Ce type d’analyse n’est cependant pas pertinent pour la problématique du développement du langage puisque la faculté du langage est un système récursif illimité, et que le développement graduel d’un langage limité à un langage illimité n’est pas une possibilité logique. Les composés exocentriques V N de l’anglais ne sont pas dérivés par proto-merge et ne sont pas non plus des vestiges d’un proto-langage limité, tels que discuté dans Di Sciullo (2013) et Nóbrega et Miyagawa (2015). L’analyse des coordinations de noms, telle que présentée dans la section 2, illustre également que les structures hiérarchiques étendues, incluant les catégories silencieuses, font partie de la dérivation d’expressions linguistiques apparemment simples. Merge et les principes maximisant l’asymétrie et minimisant l’externalisation assurent la lisibilité des structures coordonnées de noms simples aux interfaces sémantique et phonétique même en l’absence de coordination manifeste.

L’analyse d’expressions apparemment simples et irrégulières de Proto-Merge est une stipulation et n’est pas pertinente pour l’évolution de langues récursives telles que le langage humain. Par contre, une analyse basée sur Merge et les principes d’efficacité computationnelle offre une analyse de ces expressions qui se base sur les propriétés de la faculté du langage, dès son émergence.

6. Conclusion

Nous avons présenté une analyse de composés de l’anglais incluant des noms simples dans le cadre récent de la théorie Minimaliste selon lequel Merge est réduit à sa forme la plus simple et les principes d’efficacité computationnelle sont réduits au minimum.
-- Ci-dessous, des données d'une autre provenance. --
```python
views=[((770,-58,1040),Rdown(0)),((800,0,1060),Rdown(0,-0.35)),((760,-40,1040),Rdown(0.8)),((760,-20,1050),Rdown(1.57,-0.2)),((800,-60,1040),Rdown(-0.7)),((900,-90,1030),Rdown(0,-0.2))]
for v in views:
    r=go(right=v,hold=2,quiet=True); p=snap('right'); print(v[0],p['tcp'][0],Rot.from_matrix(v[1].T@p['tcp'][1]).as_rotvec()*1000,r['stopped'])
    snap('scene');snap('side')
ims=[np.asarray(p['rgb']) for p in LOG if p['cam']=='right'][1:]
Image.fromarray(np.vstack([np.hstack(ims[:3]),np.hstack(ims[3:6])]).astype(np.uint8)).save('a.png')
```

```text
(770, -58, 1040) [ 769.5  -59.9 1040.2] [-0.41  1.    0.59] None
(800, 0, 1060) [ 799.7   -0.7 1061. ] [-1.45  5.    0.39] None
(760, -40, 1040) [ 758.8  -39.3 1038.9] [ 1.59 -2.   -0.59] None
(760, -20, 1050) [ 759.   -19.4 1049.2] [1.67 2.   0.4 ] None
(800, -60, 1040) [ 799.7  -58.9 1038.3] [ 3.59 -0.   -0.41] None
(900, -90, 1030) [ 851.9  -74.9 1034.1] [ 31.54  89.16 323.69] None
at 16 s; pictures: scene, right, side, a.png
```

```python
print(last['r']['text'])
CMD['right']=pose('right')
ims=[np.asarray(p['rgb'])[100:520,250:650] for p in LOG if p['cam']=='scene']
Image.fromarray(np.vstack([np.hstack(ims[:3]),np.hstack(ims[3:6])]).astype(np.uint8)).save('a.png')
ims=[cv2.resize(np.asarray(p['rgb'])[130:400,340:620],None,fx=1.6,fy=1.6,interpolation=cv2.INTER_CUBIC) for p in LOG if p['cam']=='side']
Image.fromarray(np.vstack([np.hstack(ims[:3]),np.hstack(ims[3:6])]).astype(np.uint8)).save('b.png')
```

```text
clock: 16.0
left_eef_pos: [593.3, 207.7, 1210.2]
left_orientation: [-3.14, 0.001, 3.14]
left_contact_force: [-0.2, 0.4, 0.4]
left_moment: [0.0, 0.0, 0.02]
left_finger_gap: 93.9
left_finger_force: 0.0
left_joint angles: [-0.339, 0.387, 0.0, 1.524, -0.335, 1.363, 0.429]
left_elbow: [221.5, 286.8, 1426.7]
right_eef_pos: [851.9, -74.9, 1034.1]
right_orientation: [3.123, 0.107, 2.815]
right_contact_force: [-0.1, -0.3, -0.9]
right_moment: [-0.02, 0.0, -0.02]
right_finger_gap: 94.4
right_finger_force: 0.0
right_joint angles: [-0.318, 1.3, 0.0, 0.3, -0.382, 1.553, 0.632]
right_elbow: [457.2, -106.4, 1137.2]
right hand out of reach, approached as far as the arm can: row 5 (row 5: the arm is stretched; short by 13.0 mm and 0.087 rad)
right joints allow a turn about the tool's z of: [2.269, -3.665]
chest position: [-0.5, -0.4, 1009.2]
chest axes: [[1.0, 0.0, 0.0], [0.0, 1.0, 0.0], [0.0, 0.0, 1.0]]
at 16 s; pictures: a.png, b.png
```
Nous avons proposé une projection fonctionnelle étendue pour la conjonction de coordination, fourni des justifications syntaxiques, et montré que cette projection et les traits qu’elle articule ont un rôle dans les dérivations des noms composés. Les principes d’efficacité computationnelle maximisant l’asymétrie et minimisant l’externalisation interviennent dans la dérivation des composés formés donnent lieu à des représentations d’interface lisibles par les systèmes externes et rendent compte des asymétries d’interfaces dans les cas où la coordination est silencieuse. Enfin, nous avons identifié des conséquences de notre analyse pour le développement du langage chez l’enfant ainsi que pour l’émergence rapide du langage.